Fino al 1916 rimase in vigore l'universo secondo Newton. Ed era un universo ordinato e perfetto. Non c'era niente che sgarrava. Ogni cosa filiava liscia sui binari precisi della legge di gravitazione universale come lancette di un orologio svizzero. Certo, aveva anch'esso le sue stramberie. Una di queste, forse la peggiore di tutte, era come diavolo potesse trasmettersi la forza di gravità. A questo proposito, accorgendosi che neanche una mela al giorno avrebbe potuto levarle di torno, Newton ci passò sopra e preferì non fare ipotesi e lasciare alle cose di dio e alla riflessione degli uomini ulteriori considerazioni sull'argomento. Nonostante ciò questo universo resistette per 229 anni, che a ben vedere per un universo non sono poi granché!, dopodiché fu costretto ad abdicare. In realtà, il responsabile di tale oltraggio, quel piccolo uomo baffuto dell'Ufficio Brevetti di Berna, aveva già cominciato a dare mazzate alle teorie di Newton una decina d'anni prima, quando nel 1905 aveva pubblicato la Teoria della Relatività Speciale o Ristretta.

Ma fu nel 1916, che Albert Einstein speronò definitivamente il Titanic della fisica classica con l'iceberg della Teoria della Relativià Generale, facendo colare a picco quella che era considerata una teoria inaffondabile, una visione che mai e poi mai avrebbe potuto essere superata, tali e tante erano state le prove osservative a suo favore. La demolizione da parte di Einstein cominciò con due osservazioni fondamentali. La prima riguarda il tempo di propagazione della forza di gravità. Come s'è detto, ben sapendo di non poter sciogliere un nodo troppo complicato per la scienza dei suoi tempi (e, a dire il vero, anche dei nostri!), Newton non azzardò alcuna ipotesi su come si potesse trasmettere la forza di gravità, per cui ritenne ragionevole che essa si propagasse tra i corpi in maniera istantanea.

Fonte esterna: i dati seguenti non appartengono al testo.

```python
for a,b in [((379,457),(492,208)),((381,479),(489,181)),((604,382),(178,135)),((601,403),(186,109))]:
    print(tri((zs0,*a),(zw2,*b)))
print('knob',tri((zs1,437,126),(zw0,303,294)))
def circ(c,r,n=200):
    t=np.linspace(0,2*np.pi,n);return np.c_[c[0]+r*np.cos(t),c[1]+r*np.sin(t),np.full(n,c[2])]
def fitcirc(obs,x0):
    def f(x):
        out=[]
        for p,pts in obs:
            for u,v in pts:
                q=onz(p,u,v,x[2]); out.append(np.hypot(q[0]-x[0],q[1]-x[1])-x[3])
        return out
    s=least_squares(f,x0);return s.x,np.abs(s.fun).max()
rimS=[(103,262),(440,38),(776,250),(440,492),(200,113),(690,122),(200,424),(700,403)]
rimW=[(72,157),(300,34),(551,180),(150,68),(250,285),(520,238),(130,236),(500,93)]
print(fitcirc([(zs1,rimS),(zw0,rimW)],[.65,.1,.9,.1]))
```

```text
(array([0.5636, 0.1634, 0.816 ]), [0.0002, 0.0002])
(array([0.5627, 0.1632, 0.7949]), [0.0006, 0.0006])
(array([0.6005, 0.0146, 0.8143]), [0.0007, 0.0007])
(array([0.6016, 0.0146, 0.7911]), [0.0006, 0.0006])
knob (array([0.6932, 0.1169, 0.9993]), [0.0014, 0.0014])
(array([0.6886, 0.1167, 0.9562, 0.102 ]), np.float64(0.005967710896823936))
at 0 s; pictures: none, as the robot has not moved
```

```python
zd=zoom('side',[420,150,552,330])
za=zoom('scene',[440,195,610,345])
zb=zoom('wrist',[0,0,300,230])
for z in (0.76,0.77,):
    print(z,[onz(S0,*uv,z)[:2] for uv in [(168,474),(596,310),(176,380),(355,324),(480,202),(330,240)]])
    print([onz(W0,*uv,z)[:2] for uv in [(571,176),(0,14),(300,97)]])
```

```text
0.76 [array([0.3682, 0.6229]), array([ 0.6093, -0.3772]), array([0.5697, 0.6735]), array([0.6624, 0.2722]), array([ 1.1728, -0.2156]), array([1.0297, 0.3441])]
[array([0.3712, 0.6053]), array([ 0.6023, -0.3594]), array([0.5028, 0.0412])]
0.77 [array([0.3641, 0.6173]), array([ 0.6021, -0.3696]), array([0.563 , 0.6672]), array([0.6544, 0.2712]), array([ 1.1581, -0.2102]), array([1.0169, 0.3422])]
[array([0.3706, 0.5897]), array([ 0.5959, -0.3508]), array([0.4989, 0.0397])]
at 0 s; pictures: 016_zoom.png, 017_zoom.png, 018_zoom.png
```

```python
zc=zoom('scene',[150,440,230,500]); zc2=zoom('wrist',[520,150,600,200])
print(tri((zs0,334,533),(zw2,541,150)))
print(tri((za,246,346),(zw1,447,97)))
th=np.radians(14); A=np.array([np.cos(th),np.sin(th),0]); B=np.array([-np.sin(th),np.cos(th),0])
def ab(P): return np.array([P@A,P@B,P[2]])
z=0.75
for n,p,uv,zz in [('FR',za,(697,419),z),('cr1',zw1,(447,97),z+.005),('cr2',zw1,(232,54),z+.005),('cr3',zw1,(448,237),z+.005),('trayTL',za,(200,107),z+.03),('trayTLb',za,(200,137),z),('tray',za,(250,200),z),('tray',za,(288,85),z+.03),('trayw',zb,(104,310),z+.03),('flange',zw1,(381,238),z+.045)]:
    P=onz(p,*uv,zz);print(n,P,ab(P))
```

Basandosi sugli studi di Maxwell secondo cui luce ed energia, come pure elettricità ed elettomagnetismo, si propagano nel vuoto alla velocità della luce, Einstein estese il concetto alla forza di gravità che avrebbe quindi dovuto propagarsi anch'essa, non più istantaneamente, ma alla velocità della luce. La seconda considerazione di Einstein fu il cosiddetto Principio di Equivalenza. In parole semplici Einstein notò che non era in alcun modo possibile distinguere tra l'accelerazione e la forza di gravità. Se vi trovaste in viaggio nello spazio su un'astronave che si muove con un'accelerazione costante pari a 9.8 m/s2, vi sentireste schiacciati nella direzione opposta a quella del moto con una forza pari alla medesima forza di gravità terrestre. Inoltre, se la direzione del moto fosse proprio verso il vostro "alto", e non ci fossero oblò a mostrarvi dove siete e il vostro movimento, i vostri piedi non potrebbero in alcun modo distinguere se siete in volo o fermi sulla superficie terrestre. Questo è il medesimo principio su cui si basa la gravità artificiale delle stazioni orbitali. Ricordate la stazione spaziale rotante di 2001: Odissea nello spazio? Ebbene, date le dimensioni dell'oggetto, esiste una velocità angolare opportuna che provoca un'accelerazione centrifuga che causa una forza agente radialmente verso l'esterno, simulando alla perfezione una forza di gravità. A questo punto Einstein ribaltò la questione e osservò che se l'accelerazione poteva simulare la gravità, non si poteva concludere con certezza che in realtà gli effetti della gravità non fossero dovuti a un'accelerazione. Sotto questo aspetto la gravità assumeva così i contorni di "un punto di vista" non di una spiegazione autoconsistente dei fenomeni sperimentati. Partendo da queste due riflessioni, Einstein ristrutturò l'intero castello newtoniano e formulò una nuova teoria della gravitazione conosciuta come Teoria della Relatività Generale.